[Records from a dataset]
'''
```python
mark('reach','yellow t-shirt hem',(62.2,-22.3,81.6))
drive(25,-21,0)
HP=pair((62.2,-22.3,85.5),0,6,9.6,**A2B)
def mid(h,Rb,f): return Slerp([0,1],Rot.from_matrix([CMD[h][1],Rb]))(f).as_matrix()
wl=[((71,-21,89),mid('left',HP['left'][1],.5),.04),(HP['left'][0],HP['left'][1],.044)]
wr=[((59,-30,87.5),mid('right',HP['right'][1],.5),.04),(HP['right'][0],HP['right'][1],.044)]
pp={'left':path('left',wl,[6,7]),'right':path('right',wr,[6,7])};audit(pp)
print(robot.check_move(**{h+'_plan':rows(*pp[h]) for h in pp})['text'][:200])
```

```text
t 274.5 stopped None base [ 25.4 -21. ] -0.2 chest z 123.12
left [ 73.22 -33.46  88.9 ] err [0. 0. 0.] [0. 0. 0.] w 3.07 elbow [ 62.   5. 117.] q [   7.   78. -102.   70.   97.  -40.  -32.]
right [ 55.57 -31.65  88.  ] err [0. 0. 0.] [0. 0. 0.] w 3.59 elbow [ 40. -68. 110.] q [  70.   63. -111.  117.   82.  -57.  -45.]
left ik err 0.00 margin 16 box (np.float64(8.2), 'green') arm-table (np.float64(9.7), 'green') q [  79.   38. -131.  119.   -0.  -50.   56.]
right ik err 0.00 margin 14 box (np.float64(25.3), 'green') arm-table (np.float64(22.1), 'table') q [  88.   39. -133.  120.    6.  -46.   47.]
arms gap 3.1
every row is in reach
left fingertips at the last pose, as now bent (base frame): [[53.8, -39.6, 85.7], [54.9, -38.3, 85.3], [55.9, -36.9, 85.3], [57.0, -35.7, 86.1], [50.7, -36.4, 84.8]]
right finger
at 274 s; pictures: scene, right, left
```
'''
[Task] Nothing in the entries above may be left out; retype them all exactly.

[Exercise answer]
```python
mark('reach','yellow t-shirt hem',(62.2,-22.3,81.6))
drive(25,-21,0)
HP=pair((62.2,-22.3,85.5),0,6,9.6,**A2B)
def mid(h,Rb,f): return Slerp([0,1],Rot.from_matrix([CMD[h][1],Rb]))(f).as_matrix()
wl=[((71,-21,89),mid('left',HP['left'][1],.5),.04),(HP['left'][0],HP['left'][1],.044)]
wr=[((59,-30,87.5),mid('right',HP['right'][1],.5),.04),(HP['right'][0],HP['right'][1],.044)]
pp={'left':path('left',wl,[6,7]),'right':path('right',wr,[6,7])};audit(pp)
print(robot.check_move(**{h+'_plan':rows(*pp[h]) for h in pp})['text'][:200])
```

```text
t 274.5 stopped None base [ 25.4 -21. ] -0.2 chest z 123.12
left [ 73.22 -33.46  88.9 ] err [0. 0. 0.] [0. 0. 0.] w 3.07 elbow [ 62.   5. 117.] q [   7.   78. -102.   70.   97.  -40.  -32.]
right [ 55.57 -31.65  88.  ] err [0. 0. 0.] [0. 0. 0.] w 3.59 elbow [ 40. -68. 110.] q [  70.   63. -111.  117.   82.  -57.  -45.]
left ik err 0.00 margin 16 box (np.float64(8.2), 'green') arm-table (np.float64(9.7), 'green') q [  79.   38. -131.  119.   -0.  -50.   56.]
right ik err 0.00 margin 14 box (np.float64(25.3), 'green') arm-table (np.float64(22.1), 'table') q [  88.   39. -133.  120.    6.  -46.   47.]
arms gap 3.1
every row is in reach
left fingertips at the last pose, as now bent (base frame): [[53.8, -39.6, 85.7], [54.9, -38.3, 85.3], [55.9, -36.9, 85.3], [57.0, -35.7, 86.1], [50.7, -36.4, 84.8]]
right finger
at 274 s; pictures: scene, right, left
```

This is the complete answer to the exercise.